What’s not obvious, though, is that the position doesn’t necessarily need to exist in the first place. A sales team exists to generate revenue for a company. A sales team does not exist to have an SDR team.
The first sales team I worked with in early 2024 had either just fired or promoted all of their SDRs to full cycle AEs, meaning the AE’s did their own prospecting and closing without any SDRs. Here is a reddit post from over a year ago debating the merits of not even having the SDR role. Here is a post from well before the AI SDR phenomenon was on the radar (2021) discussing the drawbacks of the SDR role. And, here is an article from 2018 explaining the issues of the position.
SDRs typically optimize for meetings booked with a notoriously bad rep for booking meetings that don’t convert into revenue. Might it make more sense to take a step back, realize that the sales team cares about revenue, not meetings booked, and help them optimize for that?
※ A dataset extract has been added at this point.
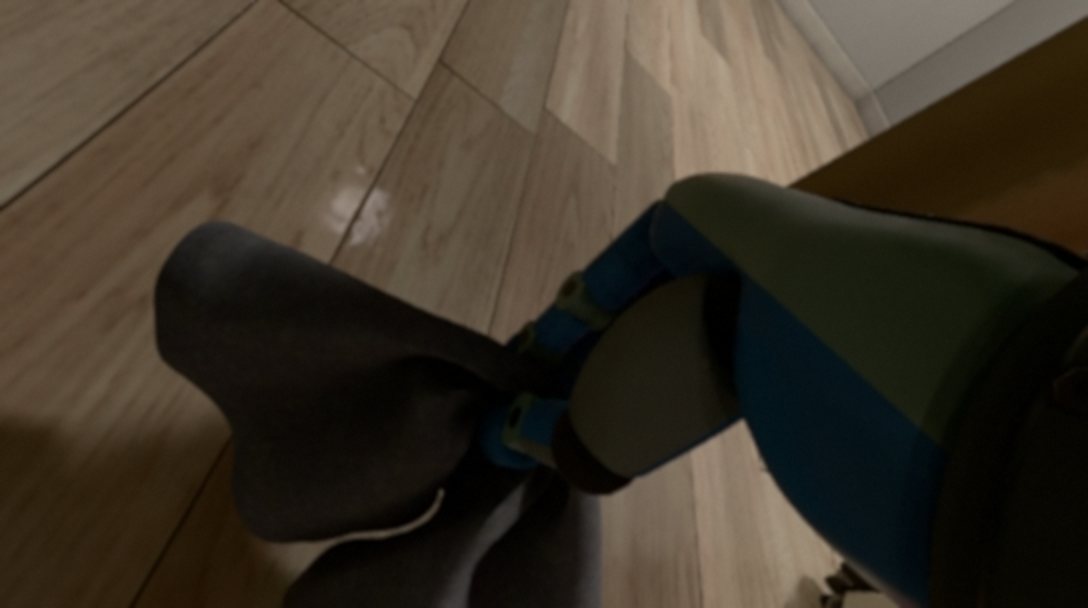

In short, while the position is common and therefore inductively justifiable, it is not obvious that it needs to exist or even should exist in all cases, let alone be optimized and automated.
One of the biggest traps for smart engineers is optimizing something that shouldn't exist.
*Jack and I are also people who fall into the “don’t know anything about sales” category, but I’d like to think we are good listeners
**Making sure that the person might actually buy the product or service
An Aside on LLMs
A recursive aside on LLMs: they are characterized by the same issue that people who are automating things that shouldn’t exist might struggle with–they are pattern recognizers, not knowledge gatherers. Perhaps more on this later.
Tumors & Bubbles
A lot of things shouldn’t exist.
However, if instead of asking “why,” you think like a turkey and go exclusively off of the past, you will not realize that these things should not exist. You will find yourself optimizing the status quo, not the ideal state.
Since AI makes it easier to automate things, we will continue to see more and more automations that should not exist.
Luckily, unlike the growth of a cancer that terminates with the death of the host, such things will likely be more inclined to pop like a bubble.